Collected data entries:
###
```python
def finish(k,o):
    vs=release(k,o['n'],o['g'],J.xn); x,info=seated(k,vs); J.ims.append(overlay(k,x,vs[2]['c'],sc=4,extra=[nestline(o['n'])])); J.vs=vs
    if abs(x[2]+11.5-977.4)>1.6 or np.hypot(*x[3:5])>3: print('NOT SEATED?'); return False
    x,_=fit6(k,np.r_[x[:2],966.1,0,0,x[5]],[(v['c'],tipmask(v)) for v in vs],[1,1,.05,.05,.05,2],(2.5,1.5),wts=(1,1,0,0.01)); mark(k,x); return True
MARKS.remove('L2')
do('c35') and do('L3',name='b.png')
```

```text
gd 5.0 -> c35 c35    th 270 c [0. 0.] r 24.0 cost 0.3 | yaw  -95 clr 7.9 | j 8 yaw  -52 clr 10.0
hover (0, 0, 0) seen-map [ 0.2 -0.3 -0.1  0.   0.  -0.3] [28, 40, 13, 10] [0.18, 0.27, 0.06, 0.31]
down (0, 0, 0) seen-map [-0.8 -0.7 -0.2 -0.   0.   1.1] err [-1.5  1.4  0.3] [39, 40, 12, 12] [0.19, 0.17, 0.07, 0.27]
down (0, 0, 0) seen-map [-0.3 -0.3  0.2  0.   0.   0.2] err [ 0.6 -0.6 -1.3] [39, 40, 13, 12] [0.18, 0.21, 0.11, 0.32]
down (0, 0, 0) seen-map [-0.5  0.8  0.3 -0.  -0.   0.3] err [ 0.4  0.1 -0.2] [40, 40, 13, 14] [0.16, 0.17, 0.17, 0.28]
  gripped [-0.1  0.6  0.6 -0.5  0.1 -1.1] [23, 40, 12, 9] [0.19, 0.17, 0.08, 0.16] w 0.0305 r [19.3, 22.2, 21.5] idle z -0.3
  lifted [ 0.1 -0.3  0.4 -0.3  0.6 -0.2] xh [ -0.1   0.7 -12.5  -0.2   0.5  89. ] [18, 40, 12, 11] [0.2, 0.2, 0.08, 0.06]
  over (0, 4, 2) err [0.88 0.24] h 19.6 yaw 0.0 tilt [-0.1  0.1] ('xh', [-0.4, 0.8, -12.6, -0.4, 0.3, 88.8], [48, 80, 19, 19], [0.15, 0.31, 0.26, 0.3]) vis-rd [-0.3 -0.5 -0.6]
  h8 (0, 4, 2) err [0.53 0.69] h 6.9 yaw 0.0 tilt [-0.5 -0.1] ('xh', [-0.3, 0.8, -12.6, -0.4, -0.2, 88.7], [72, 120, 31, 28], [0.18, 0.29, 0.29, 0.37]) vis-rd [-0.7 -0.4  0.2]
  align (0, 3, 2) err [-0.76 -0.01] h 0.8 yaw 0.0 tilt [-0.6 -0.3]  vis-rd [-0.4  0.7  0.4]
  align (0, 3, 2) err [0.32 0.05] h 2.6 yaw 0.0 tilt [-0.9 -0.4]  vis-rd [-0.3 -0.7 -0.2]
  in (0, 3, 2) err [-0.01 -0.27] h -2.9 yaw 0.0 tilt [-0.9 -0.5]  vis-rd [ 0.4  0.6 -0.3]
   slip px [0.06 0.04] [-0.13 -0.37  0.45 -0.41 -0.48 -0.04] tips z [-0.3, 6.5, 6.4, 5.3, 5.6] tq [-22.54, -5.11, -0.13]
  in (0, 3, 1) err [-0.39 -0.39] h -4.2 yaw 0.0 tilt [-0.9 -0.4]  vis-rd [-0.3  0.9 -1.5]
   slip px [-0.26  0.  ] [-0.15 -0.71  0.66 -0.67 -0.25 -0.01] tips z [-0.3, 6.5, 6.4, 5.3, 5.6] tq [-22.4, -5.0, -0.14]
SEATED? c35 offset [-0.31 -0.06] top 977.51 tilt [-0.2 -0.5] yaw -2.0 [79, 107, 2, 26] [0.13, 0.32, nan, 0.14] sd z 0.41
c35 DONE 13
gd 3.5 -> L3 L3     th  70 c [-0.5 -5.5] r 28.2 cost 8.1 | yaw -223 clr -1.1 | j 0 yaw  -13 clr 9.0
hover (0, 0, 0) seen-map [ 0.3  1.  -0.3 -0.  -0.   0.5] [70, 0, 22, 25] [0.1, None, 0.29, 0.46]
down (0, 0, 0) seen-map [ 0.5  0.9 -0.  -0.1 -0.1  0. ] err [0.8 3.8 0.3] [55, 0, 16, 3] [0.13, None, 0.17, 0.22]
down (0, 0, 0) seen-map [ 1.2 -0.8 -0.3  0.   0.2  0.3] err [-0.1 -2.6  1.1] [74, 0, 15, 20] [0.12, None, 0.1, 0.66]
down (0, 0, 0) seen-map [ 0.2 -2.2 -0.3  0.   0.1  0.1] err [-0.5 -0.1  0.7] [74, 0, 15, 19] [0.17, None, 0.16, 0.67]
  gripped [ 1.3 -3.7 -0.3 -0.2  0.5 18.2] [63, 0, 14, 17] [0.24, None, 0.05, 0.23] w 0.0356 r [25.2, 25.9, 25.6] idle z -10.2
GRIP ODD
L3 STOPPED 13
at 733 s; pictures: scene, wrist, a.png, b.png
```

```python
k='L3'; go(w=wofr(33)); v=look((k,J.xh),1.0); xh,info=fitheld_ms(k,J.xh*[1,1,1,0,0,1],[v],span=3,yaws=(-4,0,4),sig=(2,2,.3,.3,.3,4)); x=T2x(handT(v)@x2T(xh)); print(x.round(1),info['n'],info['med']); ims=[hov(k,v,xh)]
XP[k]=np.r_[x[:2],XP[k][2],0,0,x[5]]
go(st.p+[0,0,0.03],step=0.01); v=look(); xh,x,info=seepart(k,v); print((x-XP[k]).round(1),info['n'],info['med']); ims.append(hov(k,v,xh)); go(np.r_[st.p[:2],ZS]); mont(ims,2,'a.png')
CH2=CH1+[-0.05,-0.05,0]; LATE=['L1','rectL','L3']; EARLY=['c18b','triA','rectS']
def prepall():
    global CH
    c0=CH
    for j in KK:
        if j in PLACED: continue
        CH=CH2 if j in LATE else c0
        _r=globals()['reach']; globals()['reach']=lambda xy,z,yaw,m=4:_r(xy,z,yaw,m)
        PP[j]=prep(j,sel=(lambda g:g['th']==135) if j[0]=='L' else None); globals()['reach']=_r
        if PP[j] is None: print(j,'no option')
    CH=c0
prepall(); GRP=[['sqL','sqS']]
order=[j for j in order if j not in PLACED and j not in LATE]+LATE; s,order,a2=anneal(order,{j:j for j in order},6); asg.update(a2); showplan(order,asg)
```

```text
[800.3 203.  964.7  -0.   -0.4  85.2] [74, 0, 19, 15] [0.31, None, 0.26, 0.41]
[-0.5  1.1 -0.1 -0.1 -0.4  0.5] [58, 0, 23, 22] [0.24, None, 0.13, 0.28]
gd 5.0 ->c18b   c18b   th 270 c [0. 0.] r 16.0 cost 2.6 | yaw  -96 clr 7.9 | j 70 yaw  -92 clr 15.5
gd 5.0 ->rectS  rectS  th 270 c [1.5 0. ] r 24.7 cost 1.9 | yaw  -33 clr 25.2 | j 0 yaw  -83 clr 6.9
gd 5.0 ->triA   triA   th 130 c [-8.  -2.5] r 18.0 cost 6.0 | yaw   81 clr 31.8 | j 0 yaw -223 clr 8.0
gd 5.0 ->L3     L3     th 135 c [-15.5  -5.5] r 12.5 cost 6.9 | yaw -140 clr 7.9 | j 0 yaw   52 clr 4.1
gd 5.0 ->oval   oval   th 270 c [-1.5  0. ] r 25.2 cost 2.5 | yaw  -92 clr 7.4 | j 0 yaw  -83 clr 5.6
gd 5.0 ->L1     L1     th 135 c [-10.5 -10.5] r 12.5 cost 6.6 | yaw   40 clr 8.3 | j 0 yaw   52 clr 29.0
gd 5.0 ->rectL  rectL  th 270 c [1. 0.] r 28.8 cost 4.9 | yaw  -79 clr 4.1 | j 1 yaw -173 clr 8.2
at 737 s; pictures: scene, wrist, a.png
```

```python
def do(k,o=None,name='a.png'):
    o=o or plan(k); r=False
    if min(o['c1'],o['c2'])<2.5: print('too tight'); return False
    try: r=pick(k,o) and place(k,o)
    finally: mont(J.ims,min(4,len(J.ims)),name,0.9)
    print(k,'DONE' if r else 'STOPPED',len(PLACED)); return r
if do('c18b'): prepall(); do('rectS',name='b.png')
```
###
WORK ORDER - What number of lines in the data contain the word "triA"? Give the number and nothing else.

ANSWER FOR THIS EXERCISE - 2